The songs range from the introductory poem, Winter’s Coming, a reflection on isolation and the pandemic, through mediations on death and loss (And I Have Been Looking and If Not Today) to The Corner, about homelessness, which as in the UK, is prevalent in Canada. The Dance acknowledges the indigenous people of Canada, and by implication the misappropriation of their land and culture. The musical accompaniment for these remains in the realm of tango; Valeria Matzner’s vocals conjure up a cabaret feel.

Violinist Aparna Halpé provides the lyrics for the songs, with the exception of El Adiós (The Farewell), the 1937 tango classic by Huergo and Clemente and a haunting and heartfelt lament.

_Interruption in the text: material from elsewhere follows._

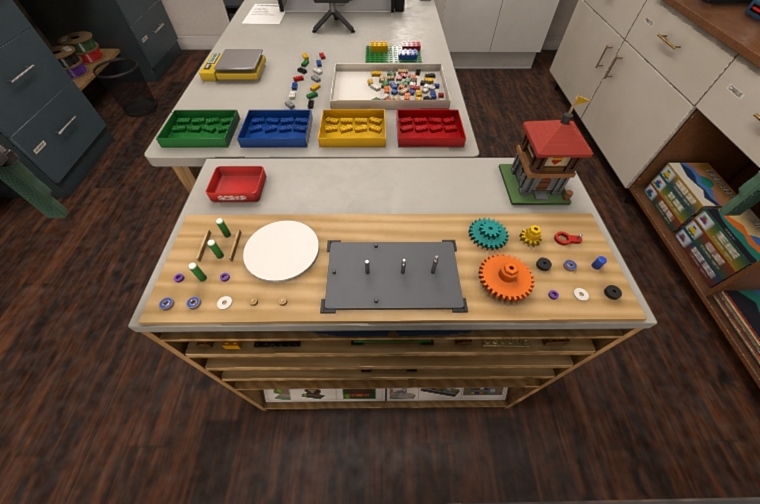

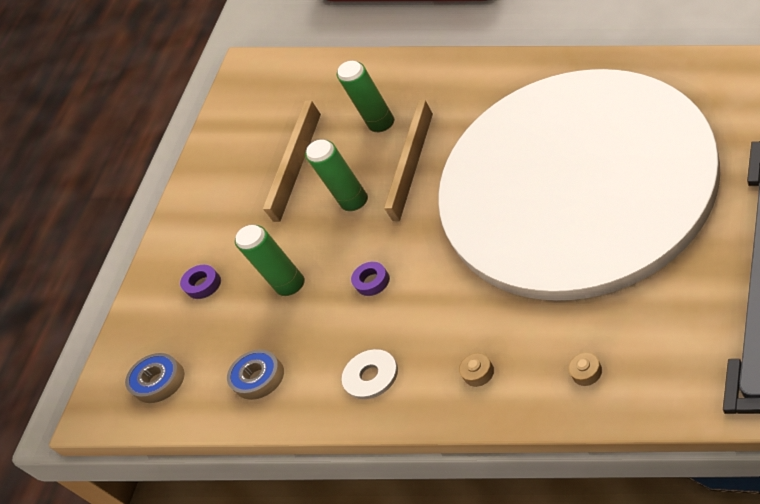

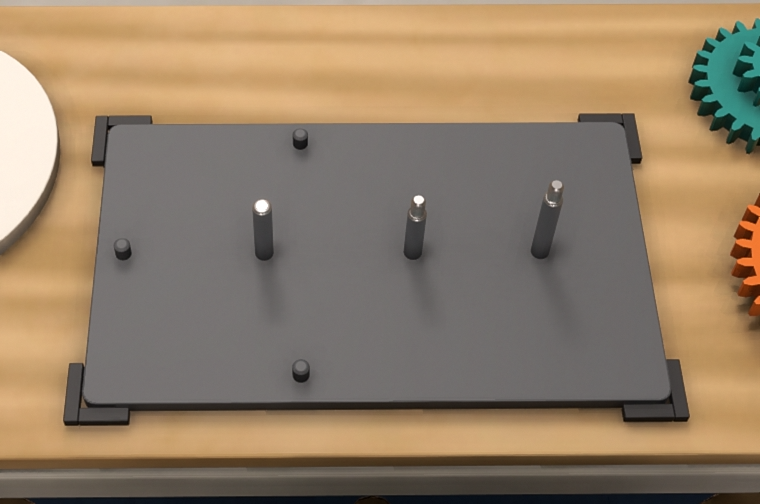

But it’s the instrumentals that attracted my attention most and the distinct elements of tango, evoking sadness, nostalgia, elegance and suspense. They have a different feeling to the accordion-led work of someone like Richard Galliano, and there’s a striking interaction between the strings. This is evident in Sybil Shanahan’s cello, effectively portraying melancholic sorrow to the point of despair on Deriva, closely supported by Shannon Wojewoda’s bass line as the strings lay down an angular, staccato rhythm which adds to the anguish.

The slowly altered repetition of Variación is wonderfully dramatic, measured and menacing, with an ominous heartbeat bass; Pompeya is an infectious enticement to practise a fast milonga routine, as is the clapping, beating and what sounds like flamenco footwork of the zapateado Charrua. Fuimos provides an interlude, Eva Wolff soloing, before the drama continues, her bandoneon mingling with the strings on If Not Today and leading into El Adiós.

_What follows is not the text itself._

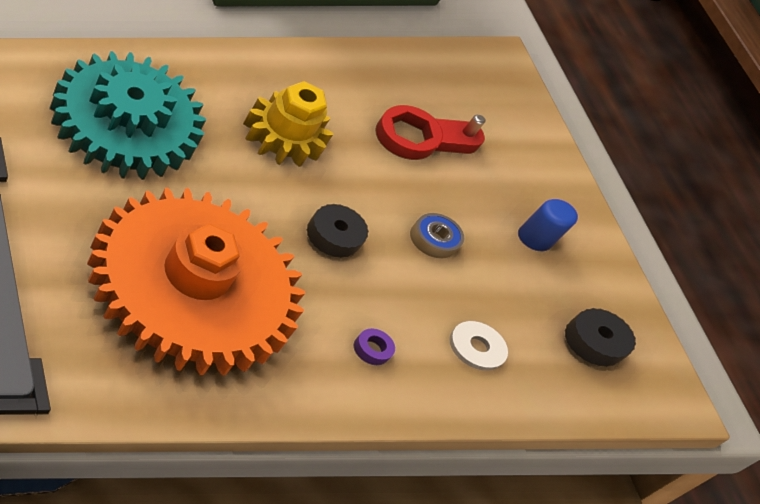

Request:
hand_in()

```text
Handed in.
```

Whilst not strictly a jazz album, it retains common ground in the rhythmic basis of both tango and jazz, in improvisational elements despite its formality and in the freedom to cut loose through impassioned or emotive phrasing. Thrilling, thought-provoking and enjoyable.


Discography
Winter’s Coming; Deriva; Pompeya; Variacion; And I Have Been Looking; The Corner; Fuimos; If Not Today; YYZ; El Adiós; Charrua; The Dance (39.51)
Valeria Matzner (v); Aparna Halpé, Suhashini Arulanandam (vn); Esme Allen-Creighton (vla); Sybil Shanahan (clo); Shannon Wojewoda (b); Elizabeth Acker (p); Eva Wolff (bandoneon). Toronto and (track 7) Buenos Aires.